In the second quarter it said it expected oil demand to grow 1.2 million barrels per day before normalizing in the third quarter with growth of 1.5 million bpd on likely economic stimulus measures in China.


U.S. Energy Information Administration Weekly Inventories Report

The Energy Information Administration (EIA) said on Wednesday that U.S. crude supplies rose by 7.5 million barrels for the week-ended February 7. Traders were looking for a 2.9 million barrel build.

The EIA data also showed a supply decline of 100,000 barrels for gasoline, while distillate stocks fell by 2 million barrels. Traders were expecting gasoline inventories to rise 700,000 barrels, however, distillates were forecast to fall by 900,000 barrels.

Daily Forecast

The fact that investors ignored the huge crude oil build indicates the focus for traders is on the OPEC+ plan to make additional cuts to production. Traders have been waiting for a week for the lone holdout, Russia, to finally agree to the move.
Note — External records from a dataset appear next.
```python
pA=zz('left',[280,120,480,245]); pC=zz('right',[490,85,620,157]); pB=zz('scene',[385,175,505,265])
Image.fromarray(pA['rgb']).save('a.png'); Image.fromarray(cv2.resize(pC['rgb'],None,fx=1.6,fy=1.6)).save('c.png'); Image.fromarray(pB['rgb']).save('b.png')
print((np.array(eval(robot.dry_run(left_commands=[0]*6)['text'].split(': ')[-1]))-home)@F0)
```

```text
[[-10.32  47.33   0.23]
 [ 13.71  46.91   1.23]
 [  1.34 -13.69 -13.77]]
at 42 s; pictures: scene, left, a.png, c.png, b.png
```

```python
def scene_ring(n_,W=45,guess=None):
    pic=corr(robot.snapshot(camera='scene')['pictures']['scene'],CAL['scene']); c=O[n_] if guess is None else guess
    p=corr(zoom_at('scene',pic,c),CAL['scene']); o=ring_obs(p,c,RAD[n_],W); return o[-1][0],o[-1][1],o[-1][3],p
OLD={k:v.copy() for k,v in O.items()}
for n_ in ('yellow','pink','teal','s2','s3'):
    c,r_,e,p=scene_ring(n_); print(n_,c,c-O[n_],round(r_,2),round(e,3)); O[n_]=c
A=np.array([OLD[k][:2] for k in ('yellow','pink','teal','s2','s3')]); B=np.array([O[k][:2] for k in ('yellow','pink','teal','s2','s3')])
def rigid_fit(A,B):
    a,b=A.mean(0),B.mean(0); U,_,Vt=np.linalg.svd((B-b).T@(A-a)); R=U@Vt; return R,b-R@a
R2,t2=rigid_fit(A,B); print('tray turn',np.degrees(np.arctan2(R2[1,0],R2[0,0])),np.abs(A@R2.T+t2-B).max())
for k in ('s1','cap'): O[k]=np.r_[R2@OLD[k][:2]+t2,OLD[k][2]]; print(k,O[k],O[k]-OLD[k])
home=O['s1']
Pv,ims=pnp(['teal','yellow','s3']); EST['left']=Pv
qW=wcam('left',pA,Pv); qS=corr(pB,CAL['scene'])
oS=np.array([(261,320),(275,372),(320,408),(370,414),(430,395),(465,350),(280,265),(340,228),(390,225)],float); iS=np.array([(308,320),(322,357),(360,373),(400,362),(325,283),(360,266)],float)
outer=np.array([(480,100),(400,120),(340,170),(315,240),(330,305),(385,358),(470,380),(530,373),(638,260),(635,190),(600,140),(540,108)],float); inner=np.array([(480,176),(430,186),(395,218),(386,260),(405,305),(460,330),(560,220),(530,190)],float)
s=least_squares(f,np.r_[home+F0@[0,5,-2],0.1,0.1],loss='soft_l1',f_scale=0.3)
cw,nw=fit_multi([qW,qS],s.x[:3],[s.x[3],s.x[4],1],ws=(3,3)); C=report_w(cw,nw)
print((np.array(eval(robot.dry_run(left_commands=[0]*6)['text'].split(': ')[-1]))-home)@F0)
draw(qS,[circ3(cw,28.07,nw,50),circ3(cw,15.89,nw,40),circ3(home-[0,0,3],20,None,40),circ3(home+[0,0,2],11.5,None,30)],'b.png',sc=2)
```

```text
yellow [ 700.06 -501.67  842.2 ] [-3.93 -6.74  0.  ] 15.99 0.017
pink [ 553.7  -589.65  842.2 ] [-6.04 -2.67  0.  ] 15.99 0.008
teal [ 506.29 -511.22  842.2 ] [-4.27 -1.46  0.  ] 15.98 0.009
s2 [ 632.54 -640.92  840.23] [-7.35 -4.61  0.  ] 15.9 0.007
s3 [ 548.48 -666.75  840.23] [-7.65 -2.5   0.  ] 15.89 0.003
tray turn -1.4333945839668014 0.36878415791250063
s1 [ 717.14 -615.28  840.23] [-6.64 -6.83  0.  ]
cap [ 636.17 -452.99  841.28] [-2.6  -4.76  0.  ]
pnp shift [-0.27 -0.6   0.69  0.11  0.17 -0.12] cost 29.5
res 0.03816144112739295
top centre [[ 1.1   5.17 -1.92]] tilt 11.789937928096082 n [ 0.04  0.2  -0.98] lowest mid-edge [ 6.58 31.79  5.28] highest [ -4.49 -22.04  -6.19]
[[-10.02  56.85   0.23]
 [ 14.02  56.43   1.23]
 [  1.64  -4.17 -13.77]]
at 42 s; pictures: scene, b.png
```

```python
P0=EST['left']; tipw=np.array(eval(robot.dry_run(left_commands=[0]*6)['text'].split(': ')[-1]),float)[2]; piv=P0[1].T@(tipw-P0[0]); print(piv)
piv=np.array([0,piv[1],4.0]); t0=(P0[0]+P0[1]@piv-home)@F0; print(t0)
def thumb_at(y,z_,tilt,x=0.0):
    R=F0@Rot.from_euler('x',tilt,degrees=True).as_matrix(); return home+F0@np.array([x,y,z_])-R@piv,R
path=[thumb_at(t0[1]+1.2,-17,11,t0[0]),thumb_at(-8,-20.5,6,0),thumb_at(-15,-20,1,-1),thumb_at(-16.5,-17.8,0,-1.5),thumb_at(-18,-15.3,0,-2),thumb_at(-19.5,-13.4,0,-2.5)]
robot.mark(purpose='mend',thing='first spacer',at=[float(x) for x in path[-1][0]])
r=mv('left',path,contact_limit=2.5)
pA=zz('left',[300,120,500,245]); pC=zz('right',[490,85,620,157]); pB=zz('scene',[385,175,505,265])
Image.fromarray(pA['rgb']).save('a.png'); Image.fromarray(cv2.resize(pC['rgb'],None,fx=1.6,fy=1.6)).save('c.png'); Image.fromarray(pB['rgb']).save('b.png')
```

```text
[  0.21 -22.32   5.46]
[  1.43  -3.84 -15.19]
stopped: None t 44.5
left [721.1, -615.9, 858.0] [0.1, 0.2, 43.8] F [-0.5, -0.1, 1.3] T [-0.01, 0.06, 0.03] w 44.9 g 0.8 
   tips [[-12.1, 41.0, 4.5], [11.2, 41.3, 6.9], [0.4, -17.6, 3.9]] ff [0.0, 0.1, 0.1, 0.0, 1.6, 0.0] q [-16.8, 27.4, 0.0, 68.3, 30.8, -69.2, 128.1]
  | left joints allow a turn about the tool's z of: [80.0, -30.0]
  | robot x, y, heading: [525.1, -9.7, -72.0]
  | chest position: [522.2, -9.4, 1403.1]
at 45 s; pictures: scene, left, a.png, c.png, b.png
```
Last week, the major producer said it needed more time, but I think the bearish OPEC and IEA forecasts will encourage Russia to sign off on the deeper cuts.

Short-covering should drive prices higher if Russia announces it is going along with the output cuts, but gains will be limited since the cuts will not be enough to overcome the demand decline. If Russia passes on the cut, then this will be a disaster. Prices will plunge to multiyear lows.